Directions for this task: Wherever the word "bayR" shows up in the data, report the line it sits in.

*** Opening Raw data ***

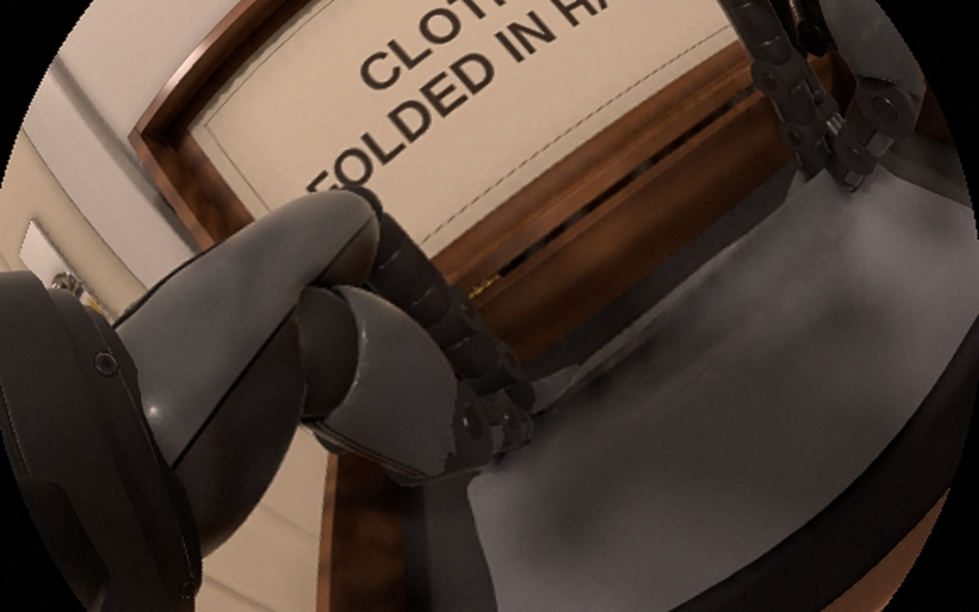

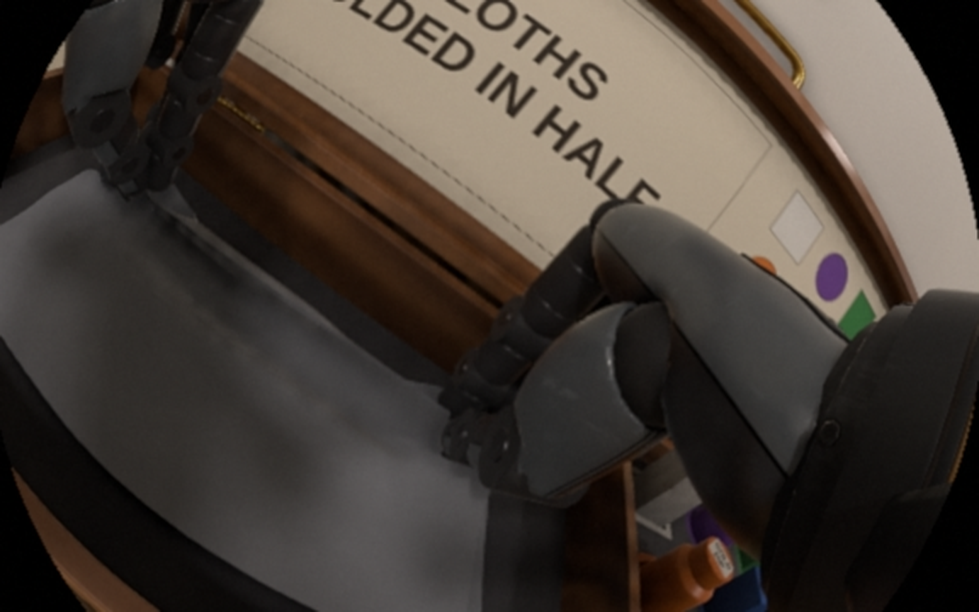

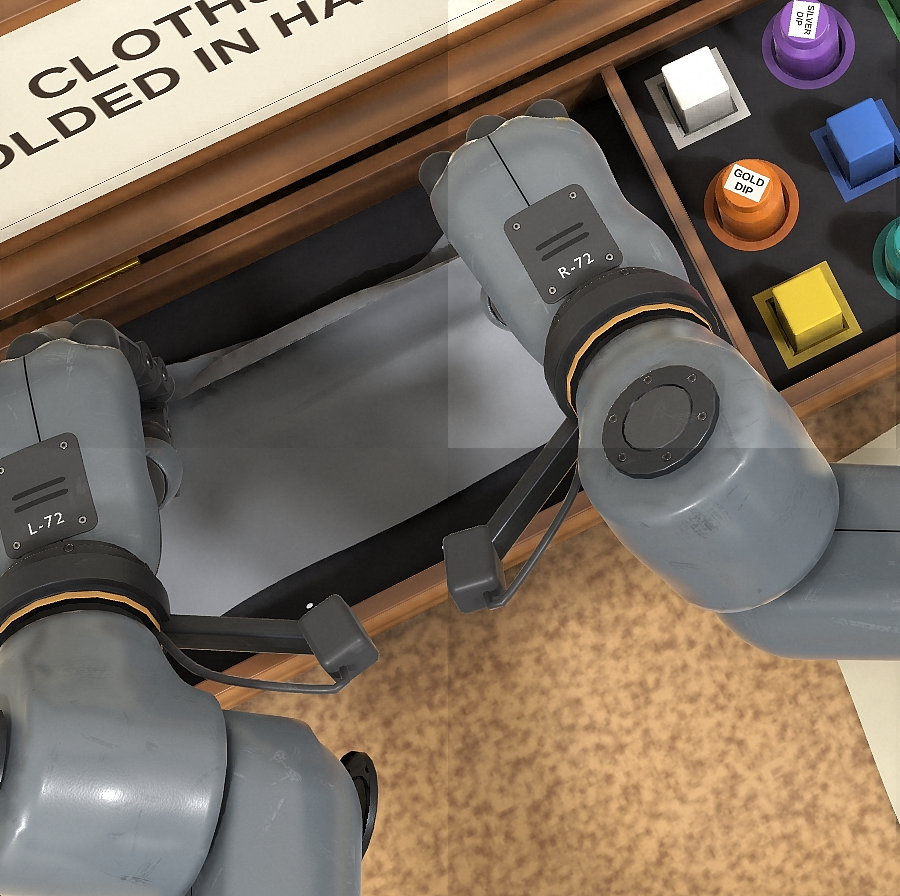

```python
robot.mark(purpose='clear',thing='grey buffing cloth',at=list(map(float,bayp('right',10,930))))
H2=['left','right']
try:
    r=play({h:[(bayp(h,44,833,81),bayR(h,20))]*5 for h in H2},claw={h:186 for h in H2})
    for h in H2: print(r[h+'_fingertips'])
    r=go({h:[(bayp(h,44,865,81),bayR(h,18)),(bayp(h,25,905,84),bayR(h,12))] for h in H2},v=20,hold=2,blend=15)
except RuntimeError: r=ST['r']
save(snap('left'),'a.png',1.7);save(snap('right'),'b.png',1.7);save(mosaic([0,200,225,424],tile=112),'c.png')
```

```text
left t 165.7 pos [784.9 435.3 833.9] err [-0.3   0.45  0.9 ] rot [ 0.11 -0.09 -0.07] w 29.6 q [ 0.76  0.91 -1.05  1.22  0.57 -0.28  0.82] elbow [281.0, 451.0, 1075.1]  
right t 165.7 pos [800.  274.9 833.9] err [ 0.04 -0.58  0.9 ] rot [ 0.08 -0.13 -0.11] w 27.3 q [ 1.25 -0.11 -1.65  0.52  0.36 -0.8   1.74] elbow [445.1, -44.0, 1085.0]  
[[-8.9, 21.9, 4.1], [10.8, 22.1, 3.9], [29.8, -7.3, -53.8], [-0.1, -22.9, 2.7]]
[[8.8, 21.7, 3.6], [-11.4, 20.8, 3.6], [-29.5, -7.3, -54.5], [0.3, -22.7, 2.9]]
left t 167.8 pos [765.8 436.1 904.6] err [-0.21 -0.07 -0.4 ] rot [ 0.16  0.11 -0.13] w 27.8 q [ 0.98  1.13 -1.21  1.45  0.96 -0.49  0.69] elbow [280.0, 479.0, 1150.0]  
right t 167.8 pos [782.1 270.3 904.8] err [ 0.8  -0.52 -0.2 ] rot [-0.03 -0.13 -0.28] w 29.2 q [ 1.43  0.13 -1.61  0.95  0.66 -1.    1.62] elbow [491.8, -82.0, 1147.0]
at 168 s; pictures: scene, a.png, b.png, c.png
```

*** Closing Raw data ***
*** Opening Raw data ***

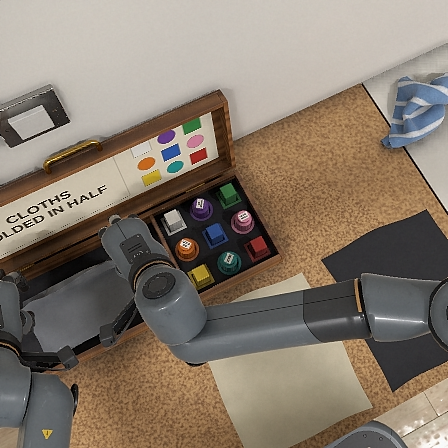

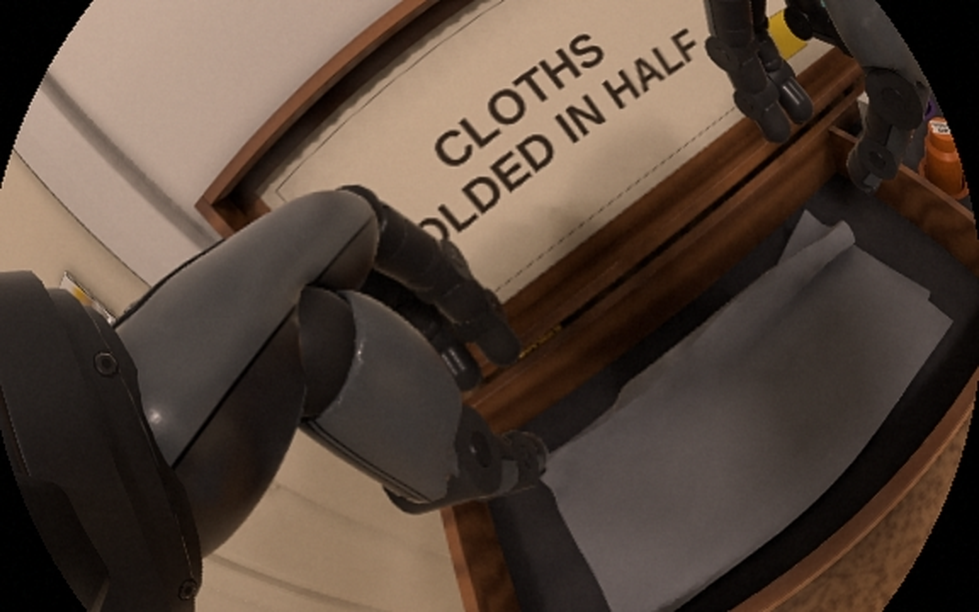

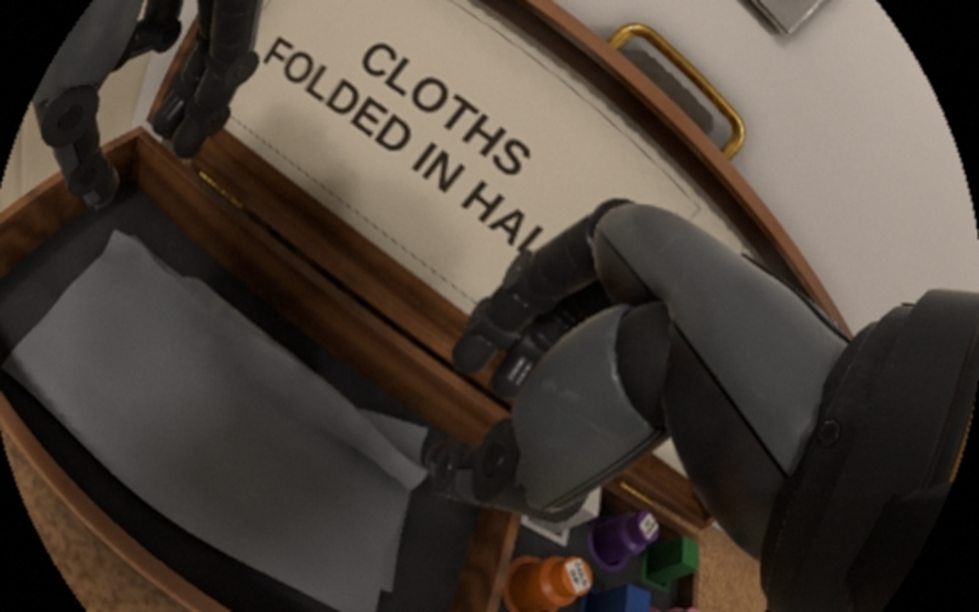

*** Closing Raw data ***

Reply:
    r=play({h:[(bayp(h,44,833,81),bayR(h,20))]*5 for h in H2},claw={h:186 for h in H2})
    r=go({h:[(bayp(h,44,865,81),bayR(h,18)),(bayp(h,25,905,84),bayR(h,12))] for h in H2},v=20,hold=2,blend=15)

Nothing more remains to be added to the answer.